00:00 18 Novembre 2002

Cronaca in Pillole dalla Lombardia e da Venezia

Le situazioni più critiche che si sono verificate in questi ultimi giorni

LOMBARDIA: dopo aver fatto i conti con la intensa perturbazione di venerdì e sabato, adesso gli abitanti della Pianura Padana dovranno tenere sotto monitoraggio tutti i fiumi: il Po ad esempio in queste ore misura un livello pari a tre quarti della soglia record raggiunta durante la piena record del 2000, ed inoltre la sua portata attuale è di 7-8000 metri cubi al secondo nella zona di Pavia (contro i 10.000 di due anni fa).
Ma i fiumi spesso fanno da immissari per i laghi, ed ecco che allora alcuni bacini come il Lago Maggiore si trovano a fare i conti con quantità di acqua in arrivo particolarmente cospicue e difficili da smaltire senza che il livello del lago stesso aumenti.

PROVINCIA DI MANTOVA: l’acqua dell’Oglio invade la strada.
Il livello del fiume infatti continua a salire di 5 cm ogni ora, nonostante ci sia stata una certa pausa nelle precipitazioni; ecco che allora nella serata di ieri i tecnici del Ponte di Torre d’Oglio, dopo aver visto che l’acqua cominciava ad invadere la strada per San Matteo delle Chiaviche, hanno deciso di chiudere il ponte stesso.

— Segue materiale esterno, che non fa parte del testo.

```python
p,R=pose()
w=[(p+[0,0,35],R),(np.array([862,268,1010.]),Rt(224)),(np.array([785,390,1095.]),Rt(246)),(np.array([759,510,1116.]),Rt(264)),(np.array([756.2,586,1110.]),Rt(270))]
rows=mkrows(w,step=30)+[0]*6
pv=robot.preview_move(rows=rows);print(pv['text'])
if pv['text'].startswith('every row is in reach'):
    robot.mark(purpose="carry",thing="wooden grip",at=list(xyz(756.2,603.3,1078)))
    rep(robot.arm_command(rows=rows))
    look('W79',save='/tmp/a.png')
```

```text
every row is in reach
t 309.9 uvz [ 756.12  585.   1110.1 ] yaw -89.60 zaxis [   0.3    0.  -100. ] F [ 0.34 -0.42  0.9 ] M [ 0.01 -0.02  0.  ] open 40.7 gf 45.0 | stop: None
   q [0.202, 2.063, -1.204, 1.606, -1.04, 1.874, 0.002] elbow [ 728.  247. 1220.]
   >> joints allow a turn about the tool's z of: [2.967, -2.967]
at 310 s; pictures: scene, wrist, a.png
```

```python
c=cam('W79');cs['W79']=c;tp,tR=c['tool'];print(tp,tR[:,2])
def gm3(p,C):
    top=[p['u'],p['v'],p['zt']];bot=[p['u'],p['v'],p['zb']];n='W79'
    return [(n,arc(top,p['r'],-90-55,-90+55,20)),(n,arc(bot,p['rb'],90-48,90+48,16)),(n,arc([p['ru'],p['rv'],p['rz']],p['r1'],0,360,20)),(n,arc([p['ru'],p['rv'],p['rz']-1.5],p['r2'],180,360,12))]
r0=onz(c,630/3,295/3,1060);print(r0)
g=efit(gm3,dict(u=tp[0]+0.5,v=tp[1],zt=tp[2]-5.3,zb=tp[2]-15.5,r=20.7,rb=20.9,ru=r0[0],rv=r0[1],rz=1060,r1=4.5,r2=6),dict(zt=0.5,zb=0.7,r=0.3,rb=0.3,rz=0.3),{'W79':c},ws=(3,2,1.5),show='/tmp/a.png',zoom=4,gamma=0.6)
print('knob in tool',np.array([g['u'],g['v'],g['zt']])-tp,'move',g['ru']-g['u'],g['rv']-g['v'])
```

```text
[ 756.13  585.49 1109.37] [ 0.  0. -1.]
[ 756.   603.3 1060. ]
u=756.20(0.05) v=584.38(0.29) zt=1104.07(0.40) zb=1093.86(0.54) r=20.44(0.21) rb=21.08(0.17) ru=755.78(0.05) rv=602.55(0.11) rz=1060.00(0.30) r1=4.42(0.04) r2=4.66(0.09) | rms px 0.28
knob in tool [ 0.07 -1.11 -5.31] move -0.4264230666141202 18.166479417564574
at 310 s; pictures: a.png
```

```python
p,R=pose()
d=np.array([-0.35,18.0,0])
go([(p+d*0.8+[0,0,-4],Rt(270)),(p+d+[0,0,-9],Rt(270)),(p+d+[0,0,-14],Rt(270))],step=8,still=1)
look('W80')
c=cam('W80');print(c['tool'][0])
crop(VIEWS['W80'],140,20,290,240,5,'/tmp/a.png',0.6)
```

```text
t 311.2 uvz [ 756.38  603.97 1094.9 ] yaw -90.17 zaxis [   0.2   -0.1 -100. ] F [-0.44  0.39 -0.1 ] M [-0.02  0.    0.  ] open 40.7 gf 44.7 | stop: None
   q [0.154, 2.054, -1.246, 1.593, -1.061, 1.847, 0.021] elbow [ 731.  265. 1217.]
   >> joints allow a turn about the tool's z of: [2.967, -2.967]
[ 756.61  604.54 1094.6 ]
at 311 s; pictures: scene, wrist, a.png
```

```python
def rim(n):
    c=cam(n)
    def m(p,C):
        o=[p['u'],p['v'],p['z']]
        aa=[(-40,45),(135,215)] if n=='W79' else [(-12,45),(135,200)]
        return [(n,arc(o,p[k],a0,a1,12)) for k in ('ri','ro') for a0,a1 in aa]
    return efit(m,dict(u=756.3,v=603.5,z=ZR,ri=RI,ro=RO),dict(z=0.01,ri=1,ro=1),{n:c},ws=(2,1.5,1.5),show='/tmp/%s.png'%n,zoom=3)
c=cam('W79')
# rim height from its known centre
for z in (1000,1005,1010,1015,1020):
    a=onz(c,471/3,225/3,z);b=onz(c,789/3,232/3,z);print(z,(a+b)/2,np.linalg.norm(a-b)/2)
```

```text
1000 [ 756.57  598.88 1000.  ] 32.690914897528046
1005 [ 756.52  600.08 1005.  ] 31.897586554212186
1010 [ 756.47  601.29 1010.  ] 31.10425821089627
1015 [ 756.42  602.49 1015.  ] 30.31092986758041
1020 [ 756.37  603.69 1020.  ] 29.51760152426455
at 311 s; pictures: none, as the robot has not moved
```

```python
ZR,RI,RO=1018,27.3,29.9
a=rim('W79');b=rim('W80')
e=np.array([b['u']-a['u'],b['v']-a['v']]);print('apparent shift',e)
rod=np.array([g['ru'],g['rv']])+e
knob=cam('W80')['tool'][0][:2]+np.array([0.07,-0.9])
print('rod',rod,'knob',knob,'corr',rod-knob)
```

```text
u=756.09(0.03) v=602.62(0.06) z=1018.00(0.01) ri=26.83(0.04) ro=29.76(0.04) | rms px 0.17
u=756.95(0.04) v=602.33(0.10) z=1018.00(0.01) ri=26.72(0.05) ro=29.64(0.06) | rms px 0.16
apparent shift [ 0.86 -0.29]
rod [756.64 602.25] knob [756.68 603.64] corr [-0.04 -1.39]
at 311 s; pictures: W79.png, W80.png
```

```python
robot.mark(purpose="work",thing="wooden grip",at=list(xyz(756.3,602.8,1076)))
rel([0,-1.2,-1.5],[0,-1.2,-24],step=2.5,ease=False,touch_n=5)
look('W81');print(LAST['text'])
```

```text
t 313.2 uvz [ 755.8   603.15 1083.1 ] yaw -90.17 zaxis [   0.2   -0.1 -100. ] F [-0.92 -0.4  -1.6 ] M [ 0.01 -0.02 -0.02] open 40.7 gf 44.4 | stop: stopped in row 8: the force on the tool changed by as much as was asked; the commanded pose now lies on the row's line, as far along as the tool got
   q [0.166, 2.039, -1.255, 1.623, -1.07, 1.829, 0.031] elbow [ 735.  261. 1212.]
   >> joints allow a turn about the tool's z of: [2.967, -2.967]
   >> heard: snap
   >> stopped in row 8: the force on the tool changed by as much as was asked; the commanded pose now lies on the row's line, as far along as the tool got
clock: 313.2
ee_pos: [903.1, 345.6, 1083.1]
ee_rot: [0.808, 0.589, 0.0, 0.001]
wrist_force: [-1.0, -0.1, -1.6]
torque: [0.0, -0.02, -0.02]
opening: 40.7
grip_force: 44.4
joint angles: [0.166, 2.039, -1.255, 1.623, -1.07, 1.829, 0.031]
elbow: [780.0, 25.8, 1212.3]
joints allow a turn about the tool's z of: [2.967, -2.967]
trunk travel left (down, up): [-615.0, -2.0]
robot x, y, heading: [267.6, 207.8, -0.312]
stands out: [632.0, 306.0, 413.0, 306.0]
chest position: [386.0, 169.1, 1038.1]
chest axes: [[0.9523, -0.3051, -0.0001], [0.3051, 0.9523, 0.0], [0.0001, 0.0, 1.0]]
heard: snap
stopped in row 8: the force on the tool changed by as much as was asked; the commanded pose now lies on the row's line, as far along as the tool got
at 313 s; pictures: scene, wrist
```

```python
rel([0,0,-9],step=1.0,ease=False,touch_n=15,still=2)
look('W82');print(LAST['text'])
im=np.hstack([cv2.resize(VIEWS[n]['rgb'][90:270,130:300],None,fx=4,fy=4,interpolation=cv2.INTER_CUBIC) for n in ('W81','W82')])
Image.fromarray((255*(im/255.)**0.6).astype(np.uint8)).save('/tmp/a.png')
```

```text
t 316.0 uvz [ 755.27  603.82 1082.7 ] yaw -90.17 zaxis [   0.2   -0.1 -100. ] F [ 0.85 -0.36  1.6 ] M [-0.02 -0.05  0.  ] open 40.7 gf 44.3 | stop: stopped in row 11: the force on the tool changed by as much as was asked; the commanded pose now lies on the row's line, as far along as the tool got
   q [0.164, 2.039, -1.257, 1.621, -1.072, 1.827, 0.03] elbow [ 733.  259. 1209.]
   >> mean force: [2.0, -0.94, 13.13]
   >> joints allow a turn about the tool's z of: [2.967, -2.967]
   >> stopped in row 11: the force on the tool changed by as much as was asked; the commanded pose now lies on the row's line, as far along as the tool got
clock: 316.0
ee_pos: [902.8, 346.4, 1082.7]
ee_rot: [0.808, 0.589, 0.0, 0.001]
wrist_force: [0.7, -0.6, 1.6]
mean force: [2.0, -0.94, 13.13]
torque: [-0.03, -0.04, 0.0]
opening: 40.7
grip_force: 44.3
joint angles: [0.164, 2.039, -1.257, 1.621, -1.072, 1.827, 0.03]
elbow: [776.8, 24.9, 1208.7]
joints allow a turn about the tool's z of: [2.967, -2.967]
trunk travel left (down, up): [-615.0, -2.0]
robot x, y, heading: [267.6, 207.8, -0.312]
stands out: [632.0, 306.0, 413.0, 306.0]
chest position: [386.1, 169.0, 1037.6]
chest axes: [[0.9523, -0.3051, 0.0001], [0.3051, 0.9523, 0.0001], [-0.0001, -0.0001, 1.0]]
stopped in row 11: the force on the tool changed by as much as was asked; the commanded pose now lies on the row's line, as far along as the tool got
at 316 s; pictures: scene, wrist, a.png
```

LOMBARDIA: Nel weekend in gran parte della regione si sono verificate delle frane e delle esondazioni; in particolare in Valtellina una frana ha trascinato un’auto, con madre e figlia a bordo, nelle acque dell’Adda.
Ma anche altre zone sono state interessate pesantemente dal cattivo tempo: ad esempio stamani è stata disposta la chiusura della Strada Statale 211 all’altezza del ponte sul Po a Pieve del Cairo (Pavia) a causa dei livelli pericolosi raggiunti dal fiume in quel punto.

VENEZIA: l’acqua alta in città stavolta ha raggiunto valori veramente notevoli, a causa di una punta a ben 147 cm alle 9:45 di sabato; si tratta della quinta misura di sempre, la terza dopo l’alluvione del ’66.
Chiaramente si sono registrati disagi in tutta la città, ma non solamente per i turisti, a causa del forzato passaggio sulle passerelle in Piazza S. Marco, bensì per gli abitanti, che con una marea di queste proporzioni non erano più abituati a convivere.
Molti si sono adeguati e si sono attrezzati con le pompe per far uscire l’acqua da casa; altri hanno usato sacchetti di sabbia e vecchi vestiti per metterli sulla soglia della porta di casa.
Ma in alcuni casi i veneziani si sono dovuti arrendere alla forza dello Scirocco, e sono rimasti a guardar sommergere le loro abitazioni da acqua spesso melmosa, perché mescolata con gli scarichi delle fogne.
Anche dal punto di vista economico ci sono stati dei problemi: molti negozi allagati, con merce da buttare, o addirittura panetterie forzatamente chiuse nelle strade più lontane dal mare.
Fortunatamente nella giornata di ieri la marea è stata inferiore e non ha creato problemi particolari.